This is an interesting issue that I think far too few of us know about or acknowledge. When I first learned about this I was converting my fileserver from Linux to Windows (I have good reasons). Although I found several references to "the possibility for data corruption using RAID-5", I found no explanation of the issue.
Finally, I have come across the explanation I sought.
From Wikipedia... (search for "write hole")
"In the event of a system failure while there are active writes, the parity of a stripe may become inconsistent with the data; if this is not detected and repaired before a disk or block fails, data loss may ensue as incorrect parity will be used to reconstruct the missing block in that stripe; this potential vulnerability is sometimes known as the "write hole". Battery-backed cache and other techniques are commonly used to reduce the window of vulnerability of this occurring."
From Jeff Bonwick's Weblog...
"RAID-5 (and other data/parity schemes such as RAID-4, RAID-6, even-odd, and Row Diagonal Parity) never quite delivered on the RAID promise -- and can't -- due to a fatal flaw known as the RAID-5 write hole. Whenever you update the data in a RAID stripe you must also update the parity, so that all disks XOR to zero -- it's that equation that allows you to reconstruct data when a disk fails. The problem is that there's no way to update two or more disks atomically, so RAID stripes can become damaged during a crash or power outage.
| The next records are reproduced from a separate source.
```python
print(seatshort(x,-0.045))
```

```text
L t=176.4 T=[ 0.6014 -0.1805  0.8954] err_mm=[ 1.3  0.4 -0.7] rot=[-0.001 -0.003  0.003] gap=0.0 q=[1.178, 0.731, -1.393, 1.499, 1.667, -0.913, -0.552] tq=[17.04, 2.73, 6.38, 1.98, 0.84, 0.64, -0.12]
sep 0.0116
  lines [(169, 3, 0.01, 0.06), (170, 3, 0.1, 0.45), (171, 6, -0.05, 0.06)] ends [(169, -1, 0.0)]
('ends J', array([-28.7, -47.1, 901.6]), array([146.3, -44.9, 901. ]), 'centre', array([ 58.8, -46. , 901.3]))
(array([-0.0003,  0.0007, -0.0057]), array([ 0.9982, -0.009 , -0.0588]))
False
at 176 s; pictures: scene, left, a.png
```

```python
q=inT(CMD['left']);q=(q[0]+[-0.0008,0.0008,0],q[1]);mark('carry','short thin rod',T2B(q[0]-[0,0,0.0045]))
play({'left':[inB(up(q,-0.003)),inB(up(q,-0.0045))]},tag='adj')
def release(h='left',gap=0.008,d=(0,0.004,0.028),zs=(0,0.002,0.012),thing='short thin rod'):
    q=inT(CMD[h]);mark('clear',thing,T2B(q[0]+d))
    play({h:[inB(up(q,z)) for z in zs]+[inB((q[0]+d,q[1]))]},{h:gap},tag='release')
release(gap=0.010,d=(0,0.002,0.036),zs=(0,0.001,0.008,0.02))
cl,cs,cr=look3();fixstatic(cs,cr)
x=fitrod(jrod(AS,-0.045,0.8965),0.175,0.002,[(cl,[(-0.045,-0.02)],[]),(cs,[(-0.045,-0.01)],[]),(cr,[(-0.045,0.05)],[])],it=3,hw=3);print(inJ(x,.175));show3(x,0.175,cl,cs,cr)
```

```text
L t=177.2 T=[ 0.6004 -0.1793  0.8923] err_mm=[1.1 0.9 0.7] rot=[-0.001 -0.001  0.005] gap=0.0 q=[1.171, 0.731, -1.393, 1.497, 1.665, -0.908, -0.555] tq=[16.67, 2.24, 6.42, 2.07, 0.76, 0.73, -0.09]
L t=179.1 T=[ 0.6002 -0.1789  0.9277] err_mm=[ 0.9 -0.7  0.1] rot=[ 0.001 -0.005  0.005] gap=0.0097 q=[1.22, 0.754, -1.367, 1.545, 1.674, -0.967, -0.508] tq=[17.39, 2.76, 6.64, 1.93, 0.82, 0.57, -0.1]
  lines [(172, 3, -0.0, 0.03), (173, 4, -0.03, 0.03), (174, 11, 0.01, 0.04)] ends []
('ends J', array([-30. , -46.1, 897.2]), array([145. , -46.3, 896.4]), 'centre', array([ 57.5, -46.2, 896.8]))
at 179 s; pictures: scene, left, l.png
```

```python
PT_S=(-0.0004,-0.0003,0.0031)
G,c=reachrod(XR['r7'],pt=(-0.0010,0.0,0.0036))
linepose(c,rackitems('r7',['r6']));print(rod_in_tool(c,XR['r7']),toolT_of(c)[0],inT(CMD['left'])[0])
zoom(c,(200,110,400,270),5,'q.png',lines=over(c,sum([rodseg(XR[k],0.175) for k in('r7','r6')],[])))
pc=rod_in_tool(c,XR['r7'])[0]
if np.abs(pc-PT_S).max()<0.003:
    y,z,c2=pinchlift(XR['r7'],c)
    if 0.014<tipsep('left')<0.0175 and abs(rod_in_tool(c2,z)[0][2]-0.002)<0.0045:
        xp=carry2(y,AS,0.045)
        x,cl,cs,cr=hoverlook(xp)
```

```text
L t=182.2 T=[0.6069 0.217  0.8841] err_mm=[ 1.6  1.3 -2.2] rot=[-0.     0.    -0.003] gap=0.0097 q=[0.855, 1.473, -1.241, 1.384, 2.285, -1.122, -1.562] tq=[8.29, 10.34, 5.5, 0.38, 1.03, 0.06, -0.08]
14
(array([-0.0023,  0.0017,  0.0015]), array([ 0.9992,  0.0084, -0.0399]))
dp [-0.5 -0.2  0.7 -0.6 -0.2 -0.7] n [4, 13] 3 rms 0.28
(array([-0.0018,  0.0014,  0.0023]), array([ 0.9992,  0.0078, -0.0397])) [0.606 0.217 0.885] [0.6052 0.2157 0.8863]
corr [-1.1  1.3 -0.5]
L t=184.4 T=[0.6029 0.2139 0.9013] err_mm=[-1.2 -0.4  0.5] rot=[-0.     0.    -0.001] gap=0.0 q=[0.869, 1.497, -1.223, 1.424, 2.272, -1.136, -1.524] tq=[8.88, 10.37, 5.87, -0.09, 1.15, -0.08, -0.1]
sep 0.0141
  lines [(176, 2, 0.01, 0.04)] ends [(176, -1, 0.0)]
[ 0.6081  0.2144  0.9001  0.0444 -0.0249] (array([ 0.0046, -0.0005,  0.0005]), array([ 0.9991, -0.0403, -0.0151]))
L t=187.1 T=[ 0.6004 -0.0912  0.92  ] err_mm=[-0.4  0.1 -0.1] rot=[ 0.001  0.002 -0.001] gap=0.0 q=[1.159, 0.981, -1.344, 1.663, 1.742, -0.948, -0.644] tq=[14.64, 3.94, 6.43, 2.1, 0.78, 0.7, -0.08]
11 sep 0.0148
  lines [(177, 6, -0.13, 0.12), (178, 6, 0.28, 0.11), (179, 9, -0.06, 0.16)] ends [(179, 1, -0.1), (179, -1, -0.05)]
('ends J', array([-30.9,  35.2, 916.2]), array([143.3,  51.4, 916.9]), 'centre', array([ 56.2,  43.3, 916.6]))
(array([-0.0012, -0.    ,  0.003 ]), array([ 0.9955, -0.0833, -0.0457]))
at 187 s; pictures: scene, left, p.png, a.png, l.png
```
"To see this, suppose you lose power after writing a data block but before writing the corresponding parity block. Now the data and parity for that stripe are inconsistent, and they'll remain inconsistent forever (unless you happen to overwrite the old data with a full-stripe write at some point). Therefore, if a disk fails, the RAID reconstruction process will generate garbage the next time you read any block on that stripe. What's worse, it will do so silently -- it has no idea that it's giving you corrupt data."
In the following entry, Eric Lowe is talking about data corruption not from the RAID-5 Write Hole, but from disk failures. The symptom is similar. From Eric Lowe's Blog...
"it was a fatal checksum error. One of those "you might want to know that your data just went away" sort of errors. Of course, I had been running UFS on this disk for about a year, and apparently never noticed the silent data corruption. But then I reached into the far recesses of my brain, and I recalled a few strange moments -- like the one time when I did a bringover into a workspace on the disk, and I got a conflict on a file I hadn't changed. Or the other time after a reboot I got a strange panic in UFS while it was unrolling the log."
It seems that the best solution to this problem is to either use RAID-1 for redundancy, or to use RAID-Z and ZFS. I'm sure EMC has a solution, but as Jeff Bonwick writes in his blog above, the whole concept of RAID was centered around *CHEAP*. On the software RAID solution side of things, we seem to have little recourse. Buy a UPS, install a UPS agent, and set the system up to shut itself down cleanly if there is ever a power failure. For now that may have to do.